No hay dudas de que las redes sociales están muy presentes en nuestro día a día. Son plataformas que llevan con nosotros bastantes años, pero que en los últimos tiempos han cambiado bastante, buscando continuamente la viralidad, el llegar a más usuarios al ofrecer contenido que realmente se adapte a cada persona, en función de sus gustos y hábitos. Esto puede ser algo adictivo y así lo ha declarado un jurado de Los Ángeles.
Se trata de un hecho histórico y que puede sentar un precedente importante. Podría llegar a cambiar el funcionamiento de las redes sociales, como indican desde la CNN, medio estadounidense. Todo llega después de una denuncia puesta por una madre y su hija contra los gigantes tecnológicos, los cuales habrían inducido a la joven, ahora de 20 años, problemas mentales e incluso ideas suicidas. Hace un mes, Mark Zuckerberg, CEO de Meta, tuvo que testificar sobre el efecto de las redes sociales en menores.
Las redes sociales, responsables en un histórico juicio
Este juicio histórico, conocido como el caso «K.G.M. v. Meta Platforms», ha tenido lugar en Los Ángeles, Estados Unidos. Kaley, una joven californiana, demandó junto a su madre a algunas de las grandes plataformas, como Meta, Google, Snap y TikTok, acusándolas de haberla enganchado durante su infancia. Esto provocó problemas mentales, como ansiedad, dismorfia corporal o incluso ideas suicidas.
En primer lugar, hay que indicar que Snap y TikTok llegaron a un acuerdo extrajudicial. Por tanto, el jurado únicamente ha declarado responsables a Meta (matriz a la que pertenecen Instagram o Facebook) y a Google (YouTube). Según este jurado, tanto Meta como Google fueron negligentes a la hora de diseñar sus plataformas, ya que eran conscientes del peligro que podrían causar y no advirtieron del daño que podrían provocar en los usuarios más jóvenes.
El jurado otorgó 3 millones de dólares en concepto de daños y perjuicios, aunque pueden sumarse hasta 3 millones más por daños punitivos. A Meta le corresponde la mayor parte de esa cantidad (2,1 millones, frente a 900.000 dólares de Google). Como era de esperar, los abogados de las grandes tecnológicas utilizaron sus argumentos defensivos, pero finalmente no fueron tenidos en cuenta para la decisión final. Según explica el diario The Guardian, Meta y Google ya han anunciado que van a apelar. Aún queda recorrido y podemos ver cambios importantes en la decisión final.
¿Veremos cambios en las redes sociales?
Esto puede marcar un antes y un después. Más aún, tras estos últimos meses en los que ha habido un gran debate sobre el uso de redes sociales en menores de edad. Países como Reino Unido o Australia, ya han impuesto límites. Otros, están en camino. La facilidad con la que cualquier menor puede acceder a plataformas como YouTube, Facebook o TikTok, hace que los gobiernos se replanteen fórmulas para limitarlo.
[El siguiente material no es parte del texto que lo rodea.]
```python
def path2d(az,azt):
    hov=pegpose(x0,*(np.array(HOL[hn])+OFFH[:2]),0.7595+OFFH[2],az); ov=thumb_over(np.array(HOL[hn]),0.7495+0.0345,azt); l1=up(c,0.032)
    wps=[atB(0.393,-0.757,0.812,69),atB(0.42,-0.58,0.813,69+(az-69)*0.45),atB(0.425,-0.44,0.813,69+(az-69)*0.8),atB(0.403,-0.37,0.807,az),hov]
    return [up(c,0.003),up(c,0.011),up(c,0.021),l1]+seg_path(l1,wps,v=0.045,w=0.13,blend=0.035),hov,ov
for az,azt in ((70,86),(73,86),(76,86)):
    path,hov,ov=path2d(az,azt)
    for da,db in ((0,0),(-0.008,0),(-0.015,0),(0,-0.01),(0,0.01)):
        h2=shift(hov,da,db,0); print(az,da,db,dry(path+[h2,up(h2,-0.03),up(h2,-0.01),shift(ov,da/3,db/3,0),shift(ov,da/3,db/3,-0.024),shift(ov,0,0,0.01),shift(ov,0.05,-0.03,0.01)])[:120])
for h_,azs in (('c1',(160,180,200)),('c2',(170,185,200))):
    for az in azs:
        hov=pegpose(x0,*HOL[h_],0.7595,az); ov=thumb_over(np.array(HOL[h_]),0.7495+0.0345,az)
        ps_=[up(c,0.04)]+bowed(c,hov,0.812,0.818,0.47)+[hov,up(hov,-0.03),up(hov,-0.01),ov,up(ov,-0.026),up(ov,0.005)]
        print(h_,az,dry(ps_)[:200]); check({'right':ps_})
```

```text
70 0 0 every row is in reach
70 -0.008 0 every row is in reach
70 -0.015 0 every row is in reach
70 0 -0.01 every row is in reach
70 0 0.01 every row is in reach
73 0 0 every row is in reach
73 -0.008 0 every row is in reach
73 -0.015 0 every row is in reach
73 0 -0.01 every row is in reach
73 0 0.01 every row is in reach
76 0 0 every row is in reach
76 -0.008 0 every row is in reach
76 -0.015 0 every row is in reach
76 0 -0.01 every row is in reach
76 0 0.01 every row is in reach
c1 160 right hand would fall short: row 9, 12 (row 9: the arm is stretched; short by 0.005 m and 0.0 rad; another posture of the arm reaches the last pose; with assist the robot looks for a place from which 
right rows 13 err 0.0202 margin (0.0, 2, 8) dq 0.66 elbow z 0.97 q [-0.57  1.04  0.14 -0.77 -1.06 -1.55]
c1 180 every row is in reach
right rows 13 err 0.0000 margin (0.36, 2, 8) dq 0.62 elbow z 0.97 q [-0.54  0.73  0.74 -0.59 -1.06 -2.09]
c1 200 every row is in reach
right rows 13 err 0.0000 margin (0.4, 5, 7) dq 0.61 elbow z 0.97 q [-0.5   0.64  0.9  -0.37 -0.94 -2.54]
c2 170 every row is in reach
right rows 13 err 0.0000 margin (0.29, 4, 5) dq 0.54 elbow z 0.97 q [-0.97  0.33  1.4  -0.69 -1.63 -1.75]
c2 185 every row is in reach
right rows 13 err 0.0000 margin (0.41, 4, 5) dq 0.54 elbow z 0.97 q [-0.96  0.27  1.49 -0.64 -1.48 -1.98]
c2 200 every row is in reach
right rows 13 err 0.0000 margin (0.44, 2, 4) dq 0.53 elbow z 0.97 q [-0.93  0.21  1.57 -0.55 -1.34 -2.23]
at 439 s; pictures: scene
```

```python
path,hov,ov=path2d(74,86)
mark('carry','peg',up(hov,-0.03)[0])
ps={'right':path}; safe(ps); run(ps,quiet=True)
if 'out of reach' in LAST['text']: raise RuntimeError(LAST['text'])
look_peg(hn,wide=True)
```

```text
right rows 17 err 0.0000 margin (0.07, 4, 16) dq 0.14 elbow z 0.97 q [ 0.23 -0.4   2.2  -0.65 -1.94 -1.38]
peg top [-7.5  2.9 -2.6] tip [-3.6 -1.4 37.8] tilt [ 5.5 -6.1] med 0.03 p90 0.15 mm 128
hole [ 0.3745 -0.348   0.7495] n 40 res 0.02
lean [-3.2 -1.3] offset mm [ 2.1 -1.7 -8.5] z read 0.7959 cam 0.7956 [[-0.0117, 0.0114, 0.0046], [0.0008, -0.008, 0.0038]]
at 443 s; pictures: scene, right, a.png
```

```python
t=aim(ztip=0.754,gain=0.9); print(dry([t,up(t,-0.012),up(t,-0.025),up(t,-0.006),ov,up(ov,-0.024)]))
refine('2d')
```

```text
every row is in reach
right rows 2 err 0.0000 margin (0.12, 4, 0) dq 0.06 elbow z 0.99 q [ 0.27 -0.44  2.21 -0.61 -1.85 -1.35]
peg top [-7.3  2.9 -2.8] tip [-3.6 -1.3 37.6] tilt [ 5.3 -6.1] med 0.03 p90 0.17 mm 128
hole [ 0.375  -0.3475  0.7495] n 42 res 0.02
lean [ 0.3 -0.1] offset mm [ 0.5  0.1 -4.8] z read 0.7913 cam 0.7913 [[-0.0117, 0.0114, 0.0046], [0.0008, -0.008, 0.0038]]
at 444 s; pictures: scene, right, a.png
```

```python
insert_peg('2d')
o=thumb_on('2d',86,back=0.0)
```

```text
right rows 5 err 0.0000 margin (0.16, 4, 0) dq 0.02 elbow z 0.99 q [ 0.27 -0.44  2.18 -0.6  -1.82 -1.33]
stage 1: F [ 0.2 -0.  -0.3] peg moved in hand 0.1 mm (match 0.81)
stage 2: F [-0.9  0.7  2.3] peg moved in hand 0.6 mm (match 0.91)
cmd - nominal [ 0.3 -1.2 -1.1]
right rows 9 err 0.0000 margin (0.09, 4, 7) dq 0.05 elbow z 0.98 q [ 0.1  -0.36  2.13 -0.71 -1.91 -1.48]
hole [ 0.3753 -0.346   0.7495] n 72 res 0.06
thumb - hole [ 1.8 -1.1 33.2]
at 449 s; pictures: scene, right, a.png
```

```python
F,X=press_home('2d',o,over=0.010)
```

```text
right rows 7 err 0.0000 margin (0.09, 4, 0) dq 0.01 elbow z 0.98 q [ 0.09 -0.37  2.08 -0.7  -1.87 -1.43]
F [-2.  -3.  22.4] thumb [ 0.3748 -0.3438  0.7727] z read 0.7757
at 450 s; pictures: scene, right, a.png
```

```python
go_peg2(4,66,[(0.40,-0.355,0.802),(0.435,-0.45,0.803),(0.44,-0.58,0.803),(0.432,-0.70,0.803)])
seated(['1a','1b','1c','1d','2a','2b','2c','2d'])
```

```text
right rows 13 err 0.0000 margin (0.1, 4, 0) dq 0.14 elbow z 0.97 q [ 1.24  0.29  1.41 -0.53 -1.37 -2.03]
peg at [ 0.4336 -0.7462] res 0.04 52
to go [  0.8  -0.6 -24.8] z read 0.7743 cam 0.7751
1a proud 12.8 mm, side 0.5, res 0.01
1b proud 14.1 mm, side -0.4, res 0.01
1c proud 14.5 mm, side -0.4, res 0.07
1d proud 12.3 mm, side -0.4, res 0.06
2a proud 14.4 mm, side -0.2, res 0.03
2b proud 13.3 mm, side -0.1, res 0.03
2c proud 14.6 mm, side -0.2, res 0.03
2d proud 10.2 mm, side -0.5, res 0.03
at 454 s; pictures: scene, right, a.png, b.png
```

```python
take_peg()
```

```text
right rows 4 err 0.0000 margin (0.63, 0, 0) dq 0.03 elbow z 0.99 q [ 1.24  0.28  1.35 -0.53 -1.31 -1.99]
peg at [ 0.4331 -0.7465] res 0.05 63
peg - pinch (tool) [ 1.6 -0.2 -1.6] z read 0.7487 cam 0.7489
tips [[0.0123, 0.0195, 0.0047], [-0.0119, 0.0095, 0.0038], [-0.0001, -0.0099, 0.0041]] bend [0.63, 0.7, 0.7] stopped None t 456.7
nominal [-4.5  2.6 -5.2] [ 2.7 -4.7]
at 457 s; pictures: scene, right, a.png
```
Principalmente, es muy probable que veamos cambios próximamente en relación a los menores de edad y en cómo ven este tipo de plataformas. El algoritmo está diseñado para atrapar al usuario, para que permanezca más y más tiempo en estas redes sociales. En muchos casos, consumiendo contenido que puede ser nocivo para su salud mental. El efecto del «scroll infinito», es una de las razones por las que estas plataformas tan populares pueden llegar a ser adictivas.
De momento, este ha sido uno de los varios juicios pendientes de este tipo que hay en Estados Unidos. Habrá que esperar y ver si realmente esto sienta un precedente y vemos cambios importantes en redes sociales que usamos diariamente, como Instagram, Facebook, TikTok o incluso YouTube. Además, al haber sido declarados responsables Meta y Google, puede invitar a otras personas a poner también demandas. ¿Veremos algo similar en Europa?
Está claro que las redes sociales juegan un papel fundamental en el día a día de muchas personas, tanto para lo bueno, como también lo negativo. Pueden ser muy útiles para buscar información, entretenimiento o mantener el contacto con amigos y familiares, pero también ser un lugar tóxico, donde los usuarios pueden formar parte de un algoritmo que solo genera crispación, odio o incluso problemas de salud mental, como alertan muchos expertos.